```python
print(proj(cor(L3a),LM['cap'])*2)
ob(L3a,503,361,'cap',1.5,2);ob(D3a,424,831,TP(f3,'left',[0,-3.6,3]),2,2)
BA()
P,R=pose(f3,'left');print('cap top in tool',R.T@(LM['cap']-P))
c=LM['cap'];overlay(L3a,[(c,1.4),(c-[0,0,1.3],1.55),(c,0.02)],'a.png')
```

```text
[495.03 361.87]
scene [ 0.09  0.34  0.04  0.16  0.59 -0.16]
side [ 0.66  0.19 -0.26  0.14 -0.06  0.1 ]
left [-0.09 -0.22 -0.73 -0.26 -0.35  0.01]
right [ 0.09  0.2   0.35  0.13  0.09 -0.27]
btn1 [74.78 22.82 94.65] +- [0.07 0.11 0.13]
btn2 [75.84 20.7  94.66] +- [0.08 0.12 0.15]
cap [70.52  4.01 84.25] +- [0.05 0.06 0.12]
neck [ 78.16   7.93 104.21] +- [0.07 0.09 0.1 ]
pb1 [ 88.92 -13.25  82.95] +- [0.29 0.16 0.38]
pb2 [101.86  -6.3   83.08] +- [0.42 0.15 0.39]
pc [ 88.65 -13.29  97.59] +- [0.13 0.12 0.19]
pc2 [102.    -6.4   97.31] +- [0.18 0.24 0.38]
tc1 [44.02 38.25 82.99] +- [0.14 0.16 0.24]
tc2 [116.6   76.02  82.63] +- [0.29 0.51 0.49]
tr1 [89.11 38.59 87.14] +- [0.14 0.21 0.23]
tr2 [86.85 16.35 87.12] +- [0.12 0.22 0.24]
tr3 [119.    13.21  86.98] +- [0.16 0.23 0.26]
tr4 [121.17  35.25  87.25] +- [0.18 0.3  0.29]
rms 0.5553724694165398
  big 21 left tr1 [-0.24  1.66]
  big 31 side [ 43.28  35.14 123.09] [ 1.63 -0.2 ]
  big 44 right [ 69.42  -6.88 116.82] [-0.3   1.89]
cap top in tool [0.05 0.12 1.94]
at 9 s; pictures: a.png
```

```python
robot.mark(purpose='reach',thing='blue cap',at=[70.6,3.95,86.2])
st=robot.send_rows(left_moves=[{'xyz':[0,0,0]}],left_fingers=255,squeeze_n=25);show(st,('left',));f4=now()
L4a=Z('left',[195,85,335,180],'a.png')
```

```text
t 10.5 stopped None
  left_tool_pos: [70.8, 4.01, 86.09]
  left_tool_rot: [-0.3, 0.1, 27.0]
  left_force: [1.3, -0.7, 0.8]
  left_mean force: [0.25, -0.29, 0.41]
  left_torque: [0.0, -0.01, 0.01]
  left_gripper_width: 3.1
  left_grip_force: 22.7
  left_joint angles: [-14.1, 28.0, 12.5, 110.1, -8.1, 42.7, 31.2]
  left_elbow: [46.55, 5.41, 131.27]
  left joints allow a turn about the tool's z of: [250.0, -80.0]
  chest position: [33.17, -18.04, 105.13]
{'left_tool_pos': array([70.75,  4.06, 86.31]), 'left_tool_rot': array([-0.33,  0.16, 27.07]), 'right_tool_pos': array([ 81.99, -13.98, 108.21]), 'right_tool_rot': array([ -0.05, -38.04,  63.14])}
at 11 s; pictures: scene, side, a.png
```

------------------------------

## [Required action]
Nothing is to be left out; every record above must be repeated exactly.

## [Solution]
```python
print(proj(cor(L3a),LM['cap'])*2)
ob(L3a,503,361,'cap',1.5,2);ob(D3a,424,831,TP(f3,'left',[0,-3.6,3]),2,2)
BA()
P,R=pose(f3,'left');print('cap top in tool',R.T@(LM['cap']-P))
c=LM['cap'];overlay(L3a,[(c,1.4),(c-[0,0,1.3],1.55),(c,0.02)],'a.png')
```

```text
[495.03 361.87]
scene [ 0.09  0.34  0.04  0.16  0.59 -0.16]
side [ 0.66  0.19 -0.26  0.14 -0.06  0.1 ]
left [-0.09 -0.22 -0.73 -0.26 -0.35  0.01]
right [ 0.09  0.2   0.35  0.13  0.09 -0.27]
btn1 [74.78 22.82 94.65] +- [0.07 0.11 0.13]
btn2 [75.84 20.7  94.66] +- [0.08 0.12 0.15]
cap [70.52  4.01 84.25] +- [0.05 0.06 0.12]
neck [ 78.16   7.93 104.21] +- [0.07 0.09 0.1 ]
pb1 [ 88.92 -13.25  82.95] +- [0.29 0.16 0.38]
pb2 [101.86  -6.3   83.08] +- [0.42 0.15 0.39]
pc [ 88.65 -13.29  97.59] +- [0.13 0.12 0.19]
pc2 [102.    -6.4   97.31] +- [0.18 0.24 0.38]
tc1 [44.02 38.25 82.99] +- [0.14 0.16 0.24]
tc2 [116.6   76.02  82.63] +- [0.29 0.51 0.49]
tr1 [89.11 38.59 87.14] +- [0.14 0.21 0.23]
tr2 [86.85 16.35 87.12] +- [0.12 0.22 0.24]
tr3 [119.    13.21  86.98] +- [0.16 0.23 0.26]
tr4 [121.17  35.25  87.25] +- [0.18 0.3  0.29]
rms 0.5553724694165398
  big 21 left tr1 [-0.24  1.66]
  big 31 side [ 43.28  35.14 123.09] [ 1.63 -0.2 ]
  big 44 right [ 69.42  -6.88 116.82] [-0.3   1.89]
cap top in tool [0.05 0.12 1.94]
at 9 s; pictures: a.png
```

```python
robot.mark(purpose='reach',thing='blue cap',at=[70.6,3.95,86.2])
st=robot.send_rows(left_moves=[{'xyz':[0,0,0]}],left_fingers=255,squeeze_n=25);show(st,('left',));f4=now()
L4a=Z('left',[195,85,335,180],'a.png')
```

```text
t 10.5 stopped None
  left_tool_pos: [70.8, 4.01, 86.09]
  left_tool_rot: [-0.3, 0.1, 27.0]
  left_force: [1.3, -0.7, 0.8]
  left_mean force: [0.25, -0.29, 0.41]
  left_torque: [0.0, -0.01, 0.01]
  left_gripper_width: 3.1
  left_grip_force: 22.7
  left_joint angles: [-14.1, 28.0, 12.5, 110.1, -8.1, 42.7, 31.2]
  left_elbow: [46.55, 5.41, 131.27]
  left joints allow a turn about the tool's z of: [250.0, -80.0]
  chest position: [33.17, -18.04, 105.13]
{'left_tool_pos': array([70.75,  4.06, 86.31]), 'left_tool_rot': array([-0.33,  0.16, 27.07]), 'right_tool_pos': array([ 81.99, -13.98, 108.21]), 'right_tool_rot': array([ -0.05, -38.04,  63.14])}
at 11 s; pictures: scene, side, a.png
```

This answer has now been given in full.